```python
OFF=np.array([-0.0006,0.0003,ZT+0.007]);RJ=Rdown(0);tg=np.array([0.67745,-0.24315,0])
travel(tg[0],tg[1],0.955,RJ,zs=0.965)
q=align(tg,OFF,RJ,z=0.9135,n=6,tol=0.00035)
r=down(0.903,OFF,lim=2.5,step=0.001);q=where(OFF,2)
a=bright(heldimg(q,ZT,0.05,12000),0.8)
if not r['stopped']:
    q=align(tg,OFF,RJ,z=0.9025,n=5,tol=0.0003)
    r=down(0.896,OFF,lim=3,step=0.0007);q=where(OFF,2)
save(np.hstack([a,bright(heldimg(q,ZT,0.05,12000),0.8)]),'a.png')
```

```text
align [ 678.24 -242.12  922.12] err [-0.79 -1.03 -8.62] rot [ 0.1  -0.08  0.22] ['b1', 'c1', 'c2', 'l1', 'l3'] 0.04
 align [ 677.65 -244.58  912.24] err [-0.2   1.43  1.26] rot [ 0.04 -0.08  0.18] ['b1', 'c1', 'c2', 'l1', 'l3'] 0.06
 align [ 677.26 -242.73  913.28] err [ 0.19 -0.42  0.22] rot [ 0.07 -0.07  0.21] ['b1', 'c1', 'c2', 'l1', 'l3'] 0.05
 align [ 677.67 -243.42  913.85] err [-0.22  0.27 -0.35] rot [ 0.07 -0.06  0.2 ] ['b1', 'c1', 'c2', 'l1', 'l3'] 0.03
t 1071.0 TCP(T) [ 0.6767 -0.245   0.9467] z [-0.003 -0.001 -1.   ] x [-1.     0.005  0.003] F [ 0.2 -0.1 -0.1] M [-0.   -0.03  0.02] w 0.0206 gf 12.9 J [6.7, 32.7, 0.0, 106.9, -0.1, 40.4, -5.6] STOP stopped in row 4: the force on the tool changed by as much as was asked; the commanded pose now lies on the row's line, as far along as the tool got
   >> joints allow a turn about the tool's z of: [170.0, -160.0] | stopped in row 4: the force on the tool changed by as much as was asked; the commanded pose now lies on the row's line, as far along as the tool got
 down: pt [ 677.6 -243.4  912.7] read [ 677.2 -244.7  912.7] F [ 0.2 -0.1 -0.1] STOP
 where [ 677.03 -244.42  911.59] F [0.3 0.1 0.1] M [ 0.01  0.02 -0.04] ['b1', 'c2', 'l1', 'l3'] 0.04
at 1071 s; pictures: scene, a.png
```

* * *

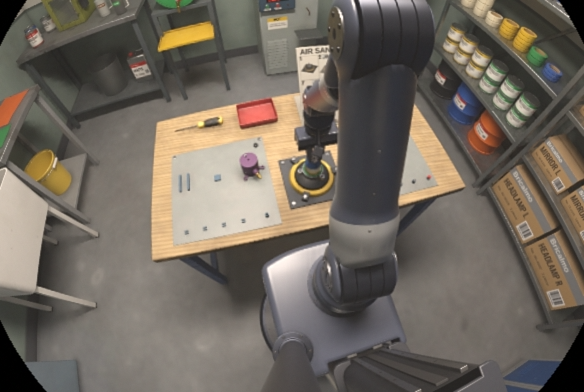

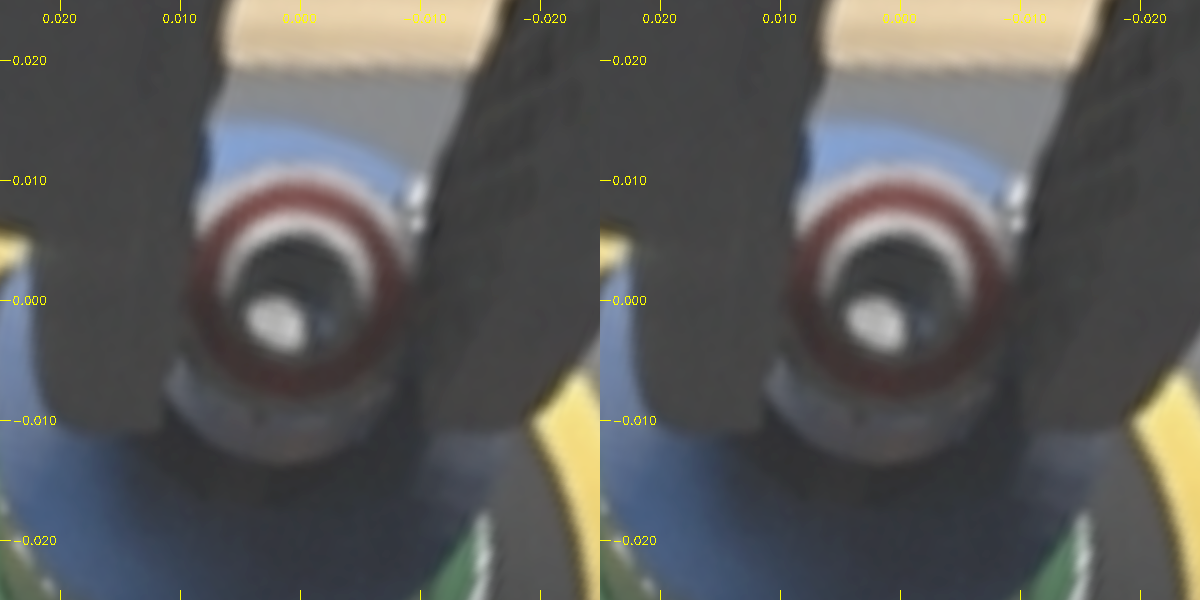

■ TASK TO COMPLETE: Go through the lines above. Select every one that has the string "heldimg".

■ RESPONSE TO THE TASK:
a=bright(heldimg(q,ZT,0.05,12000),0.8)
save(np.hstack([a,bright(heldimg(q,ZT,0.05,12000),0.8)]),'a.png')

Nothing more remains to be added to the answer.